EL FIELATO

El ¡desequilibrio territorial!

El nuevo Gobierno de Canarias es, sin duda, uno de los mayores fiascos de la historia democrática de nuestro Archipiélago. Rasgarse las vestiduras sí es aceptable en esta ocasión. Las artimañas, las componendas, las sórdidas reuniones en cafés antaño humeantes y con olor a traición, la arrogancia de los que mandan, el puño inmisericorde del poder… todo eso y más ha logrado que el mal habite en el seno del Ejecutivo que Fernando Clavijo va a liderar, si el destino y las elecciones generales no lo impiden, en esta legislatura. Algunos ya se han dado cuenta -por la obvia zafiedad con la que han actuado- y están haciendo todo lo posible para corregir tamaño golpe a la integridad de Canarias como nación, país, pueblo o asociación de isleños ya que su ignominia es tan grande que no habrá parado o necesitado de ayuda social que ignore la brutal y desmedida decisión de los nuevos gobernantes. Y es que esos aires nuevos, ese buenrollismo de los últimos días se viene abajo al comprobar cómo, desde el minuto uno en el que están manejando el timón del Gobierno autonómico, caen en el peor de los pecados: ¡el desequilibrio territorial!

Hay que pararlo todo. Suspender inmediatamente la puesta en marcha de las reformas políticas, económicas, asistenciales y educativas que necesita Canarias para salir adelante hasta que no se resuelva algo mucho más importante. Los socios de gobierno, esto es Coalición Canaria y PSC-PSOE, deben despreocuparse de banalidades y resolver la llaga abierta -no se habla de otra cosa en los bares y en las colas de las oficinas de empleo- entre la tranquila y sosegada (aunque ahora se ciernen aires de revueltas) población canaria. Fernando Clavijo y Patricia Hernández han ocupado la presidencia y la vicepresidencia del Gobierno de Canarias sin tener en cuenta que ambos… son de Tenerife. Esa acumulación de sangre chicha -aunque Clavijo es lagunero y eso para alguno de Santa Cruz es peor que ser de La Isleta- está claro que es inadmisible. Jamás, si medimos el jamás de 40 años hacia atrás, se había producido un atentado mayor contra la integridad de las Islas.

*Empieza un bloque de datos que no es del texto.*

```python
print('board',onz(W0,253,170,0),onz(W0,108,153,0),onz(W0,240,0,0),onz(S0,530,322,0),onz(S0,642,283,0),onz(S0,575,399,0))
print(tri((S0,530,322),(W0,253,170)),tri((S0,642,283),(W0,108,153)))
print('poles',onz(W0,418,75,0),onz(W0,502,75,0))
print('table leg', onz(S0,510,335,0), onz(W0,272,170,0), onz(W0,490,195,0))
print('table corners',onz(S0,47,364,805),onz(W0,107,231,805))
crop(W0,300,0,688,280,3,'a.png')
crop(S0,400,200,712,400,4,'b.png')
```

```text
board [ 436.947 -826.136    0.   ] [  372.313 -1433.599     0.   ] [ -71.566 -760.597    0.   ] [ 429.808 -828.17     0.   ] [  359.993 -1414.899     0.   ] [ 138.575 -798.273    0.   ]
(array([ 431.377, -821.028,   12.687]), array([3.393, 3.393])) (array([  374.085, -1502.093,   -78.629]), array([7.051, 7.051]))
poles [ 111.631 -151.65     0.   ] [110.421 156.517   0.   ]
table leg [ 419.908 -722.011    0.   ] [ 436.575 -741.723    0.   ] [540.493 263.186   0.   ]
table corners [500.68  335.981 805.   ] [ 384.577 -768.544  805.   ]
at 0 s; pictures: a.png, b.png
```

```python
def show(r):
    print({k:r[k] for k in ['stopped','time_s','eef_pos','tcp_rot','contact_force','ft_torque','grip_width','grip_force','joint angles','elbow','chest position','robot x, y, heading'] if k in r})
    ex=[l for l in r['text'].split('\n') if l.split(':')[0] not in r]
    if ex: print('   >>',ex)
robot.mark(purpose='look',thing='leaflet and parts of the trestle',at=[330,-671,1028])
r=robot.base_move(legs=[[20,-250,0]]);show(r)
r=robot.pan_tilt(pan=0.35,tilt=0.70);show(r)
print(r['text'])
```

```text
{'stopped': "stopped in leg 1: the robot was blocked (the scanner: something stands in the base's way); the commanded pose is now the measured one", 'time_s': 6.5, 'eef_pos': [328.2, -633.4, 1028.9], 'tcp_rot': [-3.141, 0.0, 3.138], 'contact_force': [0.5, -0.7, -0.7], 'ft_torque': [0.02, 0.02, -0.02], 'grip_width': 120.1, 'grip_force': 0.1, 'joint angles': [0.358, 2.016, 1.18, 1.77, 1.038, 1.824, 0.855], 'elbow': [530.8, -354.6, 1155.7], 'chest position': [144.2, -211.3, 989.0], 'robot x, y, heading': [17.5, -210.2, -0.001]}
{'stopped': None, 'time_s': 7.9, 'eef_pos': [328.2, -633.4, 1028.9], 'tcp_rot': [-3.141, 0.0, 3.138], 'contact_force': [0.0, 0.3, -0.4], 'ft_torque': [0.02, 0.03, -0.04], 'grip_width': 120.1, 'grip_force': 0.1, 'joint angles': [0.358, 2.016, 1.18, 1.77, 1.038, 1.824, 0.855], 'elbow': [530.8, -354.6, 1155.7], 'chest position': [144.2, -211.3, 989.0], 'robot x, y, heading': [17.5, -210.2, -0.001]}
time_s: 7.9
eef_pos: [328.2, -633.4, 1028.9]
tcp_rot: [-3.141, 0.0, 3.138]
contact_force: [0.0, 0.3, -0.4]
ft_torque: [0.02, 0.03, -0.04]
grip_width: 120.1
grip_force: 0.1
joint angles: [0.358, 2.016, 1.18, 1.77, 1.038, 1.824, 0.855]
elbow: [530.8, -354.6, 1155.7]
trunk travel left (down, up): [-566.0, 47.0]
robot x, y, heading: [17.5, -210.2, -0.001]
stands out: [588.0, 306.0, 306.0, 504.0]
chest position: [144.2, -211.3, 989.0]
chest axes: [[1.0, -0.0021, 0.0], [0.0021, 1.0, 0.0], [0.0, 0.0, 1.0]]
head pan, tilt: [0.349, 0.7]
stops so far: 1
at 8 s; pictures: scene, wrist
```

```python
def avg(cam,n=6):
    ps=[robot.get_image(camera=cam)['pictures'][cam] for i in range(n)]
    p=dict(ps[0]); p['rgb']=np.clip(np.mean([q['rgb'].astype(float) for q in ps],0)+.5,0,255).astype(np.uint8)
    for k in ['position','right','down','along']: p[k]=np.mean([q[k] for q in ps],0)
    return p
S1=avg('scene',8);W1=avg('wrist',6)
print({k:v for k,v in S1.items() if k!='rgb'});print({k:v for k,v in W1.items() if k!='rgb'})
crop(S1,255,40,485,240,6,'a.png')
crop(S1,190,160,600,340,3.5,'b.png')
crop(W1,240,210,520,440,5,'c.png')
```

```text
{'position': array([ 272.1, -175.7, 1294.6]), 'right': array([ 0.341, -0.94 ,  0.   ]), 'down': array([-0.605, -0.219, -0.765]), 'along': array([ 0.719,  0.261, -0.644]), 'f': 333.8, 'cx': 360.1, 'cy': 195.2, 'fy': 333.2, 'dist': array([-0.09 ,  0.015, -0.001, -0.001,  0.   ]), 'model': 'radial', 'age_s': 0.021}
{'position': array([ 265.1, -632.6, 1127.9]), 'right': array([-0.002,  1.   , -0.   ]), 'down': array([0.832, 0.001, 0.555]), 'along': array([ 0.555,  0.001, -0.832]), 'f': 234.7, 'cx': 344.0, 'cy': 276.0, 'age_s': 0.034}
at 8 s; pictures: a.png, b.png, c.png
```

Sé que ambos dirigentes están buscando alguna explicación creíble. Así, la socialista ha indagado en su árbol genealógico alguna ascendencia grancanaria porque la gomera, por ejemplo, la tiene clara. Clavijo, además, está dispuesto a encargar un estudio para demostrar que la sangre que corre por sus venas tiene, genéticamente hablando, coincidencias más que significativas con buena parte de los vecinos de Arrecife, Mogán e, incluso, Santa Cruz de Tenerife. Creo que ya es tarde. Poco creo que se puede hacer ante tamaño agravio. Ahora solo queda el camino de la resignación, de ver cómo comienza el derrumbe de la autonomía y las antorchas tomarán las calles.

Solo hay una esperanza. Que nos despertemos en el siglo XXI y que la inmensa mayoría de los canarios no juzguen a sus dirigentes ni los cargos que ocupan en función del lugar en que nacieron; que se admita que ser canario une más que ser de una isla u otra; que nos demos cuenta de que, en realidad, la responsabilidad y la exigencia que se le pide a un político es realizar bien su trabajo y estar al servicio de la ciudadanía; que ser de Tenerife o de Gran Canaria -si se es del resto de las Islas parece que importa menos- da igual, lo importante es sacar adelante Canarias.

Hace años, y porque seguramente interesaba para esconder las propias ineptitudes, la clase política abanderaba sin rubor el pleito insular y el fundamentalismo insularista. Pero pasada la reciente pubertad democrática habría que centrarse y preocuparse por lo que importa y no por el trasnochado y pueril argumento del ¡desequilibrio territorial! para juzgar a un gobierno que aún no gobierna. Mal volvemos a empezar.